Lack of control over one’s life is especially apparent in parts of the world where people cannot practice their religion, cannot choose what they wear, cannot marry whom they want, or cannot be openly gay.  In western countries that value such freedoms, emphasizing the opportunity open borders would provide individuals to acquire these freedoms should particularly resonate with the public.

The message emphasizing control also must be accompanied by evidence that open borders would not negatively impact the lives of most people in immigrant receiving countries and that there would be mechanisms instituted to compensate those who might experience economic losses from open borders.  (Vipul has summarized these mechanisms.)  The Immigration Policy Center site provides more such evidence, as does this site (Here, here, here, and here).

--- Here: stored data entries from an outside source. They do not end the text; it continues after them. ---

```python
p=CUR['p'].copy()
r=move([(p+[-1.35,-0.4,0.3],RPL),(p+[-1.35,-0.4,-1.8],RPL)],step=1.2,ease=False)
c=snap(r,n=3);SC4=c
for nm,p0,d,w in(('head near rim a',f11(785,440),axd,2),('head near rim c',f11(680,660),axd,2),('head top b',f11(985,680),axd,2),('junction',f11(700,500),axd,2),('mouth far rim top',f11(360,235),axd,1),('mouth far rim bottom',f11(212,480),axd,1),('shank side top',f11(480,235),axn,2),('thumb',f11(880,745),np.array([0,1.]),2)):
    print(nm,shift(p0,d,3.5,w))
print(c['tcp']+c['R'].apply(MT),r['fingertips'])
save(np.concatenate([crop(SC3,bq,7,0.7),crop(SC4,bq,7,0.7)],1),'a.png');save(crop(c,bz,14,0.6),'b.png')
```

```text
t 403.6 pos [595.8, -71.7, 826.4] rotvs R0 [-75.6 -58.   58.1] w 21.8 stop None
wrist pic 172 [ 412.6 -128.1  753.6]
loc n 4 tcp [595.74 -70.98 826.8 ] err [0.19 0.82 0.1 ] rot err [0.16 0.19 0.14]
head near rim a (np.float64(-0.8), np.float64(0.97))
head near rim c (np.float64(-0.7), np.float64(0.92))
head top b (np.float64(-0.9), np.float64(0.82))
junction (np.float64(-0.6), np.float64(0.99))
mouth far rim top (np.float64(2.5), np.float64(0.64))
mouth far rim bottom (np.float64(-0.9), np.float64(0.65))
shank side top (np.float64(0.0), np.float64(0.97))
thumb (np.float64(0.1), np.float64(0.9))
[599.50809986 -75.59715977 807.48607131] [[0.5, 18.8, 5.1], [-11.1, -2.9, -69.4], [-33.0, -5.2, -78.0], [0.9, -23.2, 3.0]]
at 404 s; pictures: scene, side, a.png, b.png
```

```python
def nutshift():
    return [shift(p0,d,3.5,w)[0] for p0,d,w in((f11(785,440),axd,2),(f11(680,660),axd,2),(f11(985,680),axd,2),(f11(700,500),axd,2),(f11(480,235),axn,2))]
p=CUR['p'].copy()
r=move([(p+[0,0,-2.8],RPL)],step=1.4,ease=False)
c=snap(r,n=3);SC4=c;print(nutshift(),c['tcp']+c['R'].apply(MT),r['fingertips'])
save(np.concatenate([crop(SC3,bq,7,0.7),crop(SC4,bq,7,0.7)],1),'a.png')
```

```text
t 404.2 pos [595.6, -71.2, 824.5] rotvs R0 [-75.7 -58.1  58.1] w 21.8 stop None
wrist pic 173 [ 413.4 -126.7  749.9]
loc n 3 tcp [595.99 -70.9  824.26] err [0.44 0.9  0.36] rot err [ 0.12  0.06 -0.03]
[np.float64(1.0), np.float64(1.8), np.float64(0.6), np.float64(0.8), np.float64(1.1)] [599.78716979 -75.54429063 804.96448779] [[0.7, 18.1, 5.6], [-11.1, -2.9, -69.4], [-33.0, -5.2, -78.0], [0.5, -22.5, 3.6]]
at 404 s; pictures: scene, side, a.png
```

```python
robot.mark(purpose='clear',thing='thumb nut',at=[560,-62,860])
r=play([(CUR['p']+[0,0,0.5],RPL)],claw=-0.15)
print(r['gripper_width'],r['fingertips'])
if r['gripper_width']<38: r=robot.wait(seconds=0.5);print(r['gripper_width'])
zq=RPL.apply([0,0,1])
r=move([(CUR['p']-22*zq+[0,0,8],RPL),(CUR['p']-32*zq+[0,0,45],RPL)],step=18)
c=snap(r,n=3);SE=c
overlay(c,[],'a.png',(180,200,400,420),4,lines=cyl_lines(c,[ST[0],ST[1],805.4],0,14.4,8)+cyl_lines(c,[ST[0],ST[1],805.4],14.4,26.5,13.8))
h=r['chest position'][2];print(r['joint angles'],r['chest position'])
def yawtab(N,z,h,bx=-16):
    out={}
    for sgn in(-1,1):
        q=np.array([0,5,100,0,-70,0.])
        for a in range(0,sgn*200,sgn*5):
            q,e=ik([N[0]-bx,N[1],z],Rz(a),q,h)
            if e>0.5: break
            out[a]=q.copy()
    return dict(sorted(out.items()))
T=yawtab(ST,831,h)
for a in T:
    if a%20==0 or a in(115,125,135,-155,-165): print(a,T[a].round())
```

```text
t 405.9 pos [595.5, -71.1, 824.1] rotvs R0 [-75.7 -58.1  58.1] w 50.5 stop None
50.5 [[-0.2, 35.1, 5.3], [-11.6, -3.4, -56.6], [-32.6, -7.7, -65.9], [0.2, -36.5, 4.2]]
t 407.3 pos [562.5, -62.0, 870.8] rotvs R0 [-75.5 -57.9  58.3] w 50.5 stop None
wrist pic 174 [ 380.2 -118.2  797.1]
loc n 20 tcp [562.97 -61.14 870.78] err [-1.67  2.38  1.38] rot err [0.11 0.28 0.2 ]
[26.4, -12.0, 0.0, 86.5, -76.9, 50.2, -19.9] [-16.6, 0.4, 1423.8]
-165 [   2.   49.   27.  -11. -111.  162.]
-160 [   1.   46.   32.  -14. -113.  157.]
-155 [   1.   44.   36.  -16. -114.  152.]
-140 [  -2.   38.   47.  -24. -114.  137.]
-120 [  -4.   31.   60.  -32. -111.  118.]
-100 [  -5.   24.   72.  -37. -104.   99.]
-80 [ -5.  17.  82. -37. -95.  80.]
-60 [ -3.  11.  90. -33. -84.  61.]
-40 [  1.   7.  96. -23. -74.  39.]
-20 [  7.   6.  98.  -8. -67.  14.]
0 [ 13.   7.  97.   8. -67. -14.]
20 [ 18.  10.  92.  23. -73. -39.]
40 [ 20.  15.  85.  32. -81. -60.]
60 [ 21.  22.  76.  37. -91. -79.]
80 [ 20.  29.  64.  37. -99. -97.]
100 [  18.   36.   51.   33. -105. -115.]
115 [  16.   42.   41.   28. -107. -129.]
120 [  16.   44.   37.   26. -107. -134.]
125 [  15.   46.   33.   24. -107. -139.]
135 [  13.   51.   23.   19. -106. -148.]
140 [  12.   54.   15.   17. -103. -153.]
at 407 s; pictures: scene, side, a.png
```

It is true that no one has total control over their lives.  Even in advanced countries, the family environment in which we were raised, our natural abilities, and our health often determine our options.  The idea in the message Open borders allow people, not their place of birth, to control their lives is to remove place of birth as a limiting factor.

Hopefully advocates will reach a consensus on a simple, powerful message supporting open borders that will resonate with the public.  The message promoted here can be a starting point.